Addicted to redesign

As I write this, sevenironcows is undergoing its very first redesign. Nine months after I launched the site, rocking a purpose built ‘personal’ theme (which I later released as Empty Spaces, a free/pay-what-you-want download), the site is in need of something which better shows off the quantity of content I’ve amassed since the start of the year.

I started redesigning fairly late last night, and went to bed in the early hours thinking I was done. This morning when I booted up my desktop and took a poke around the ‘finished’ design, I decided it wasn’t actually done after all and set to work again.

The redesign reflects a changing in attitudes and changing in purpose for sevenironcows. Once I’m finished up with work here, I’ll be ditching my portfolio site, alexdenning.com, and redirecting that here. I’ll thus need some kind of portfolio functionality here. I’d also like to take the site itself a bit more seriously, and thus the redesign needs to make content consumption, discovery and subscription a lot more fluid.

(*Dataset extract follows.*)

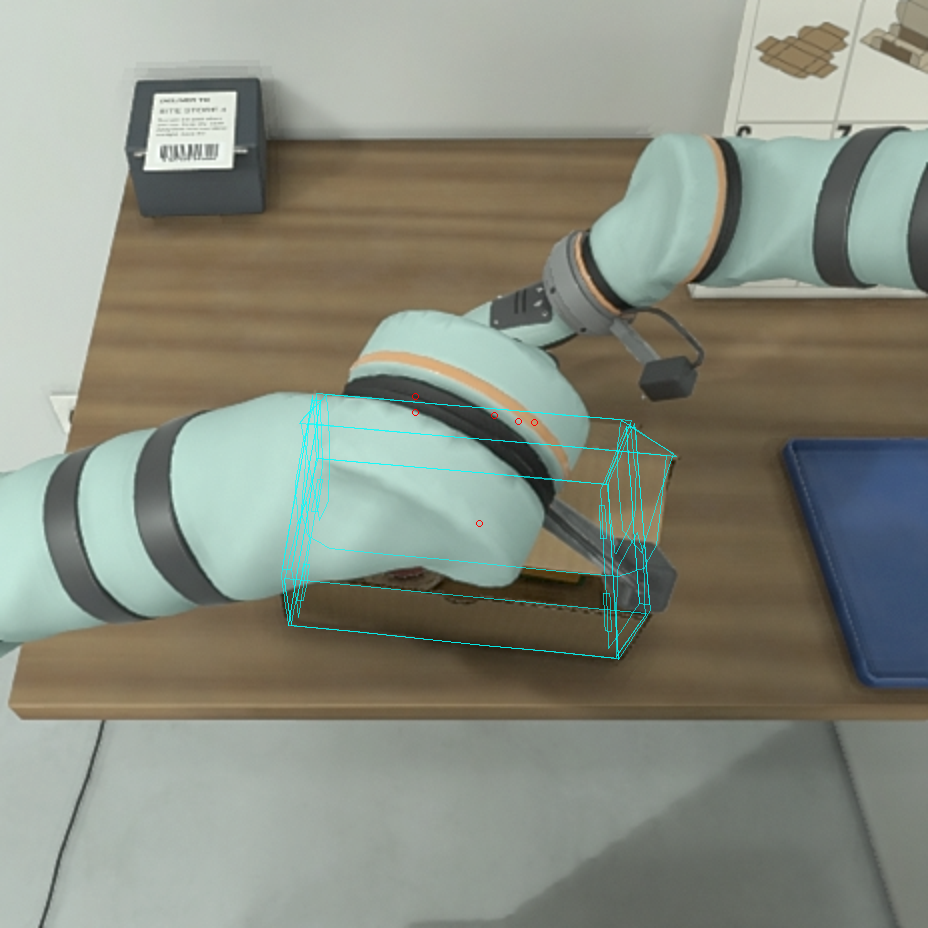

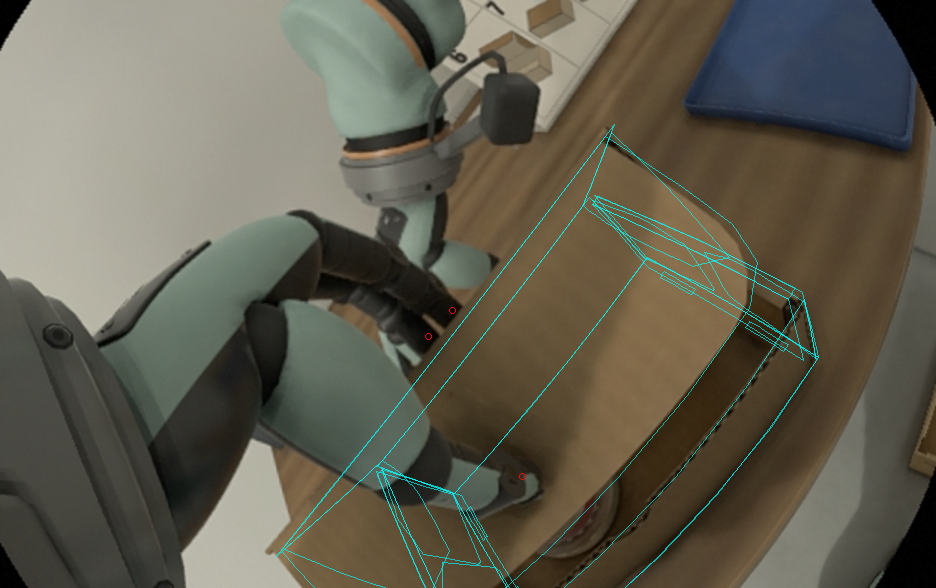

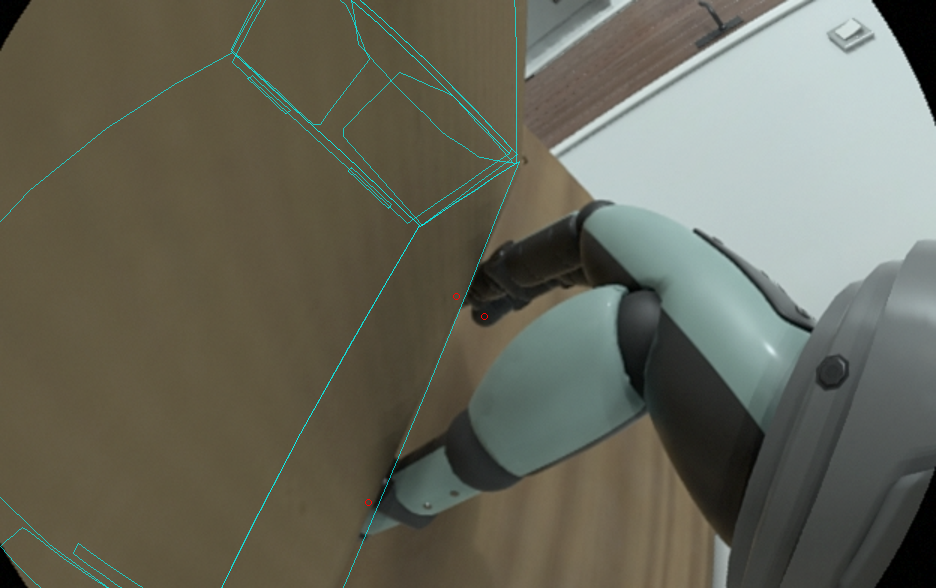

In practical terms, that just means there’ll be a sidebar, but I still view that as a fairly major change; a sidebar says ‘I have other content you’ll like’ and ‘you should subscribe and come back here often’.

People with sidebars are serious about their blogging shit.

And, yet, whilst I’d like to put a tagline here outlining the kind of content you should expect, I don’t want to lose the fun. A major aim for me is still that writing and publishing should be straightforward and hassle-free, and if I want to publish a haiku at 2am, I damn well will do.

Steve Jobs spent huge amounts of time with Jony Ive working on the packaging of Apple products, in the knowledge that this was the first thing the customer was going to when they started using the product, and it should thus be an experience which set the tone for the rest of the product. A blog’s design is essentially the same. The design should be telling you a lot about the blog, and that’s why in my plans to take this site forward, I’m starting with the design.

Still a work in progress, but slowly and surely getting there.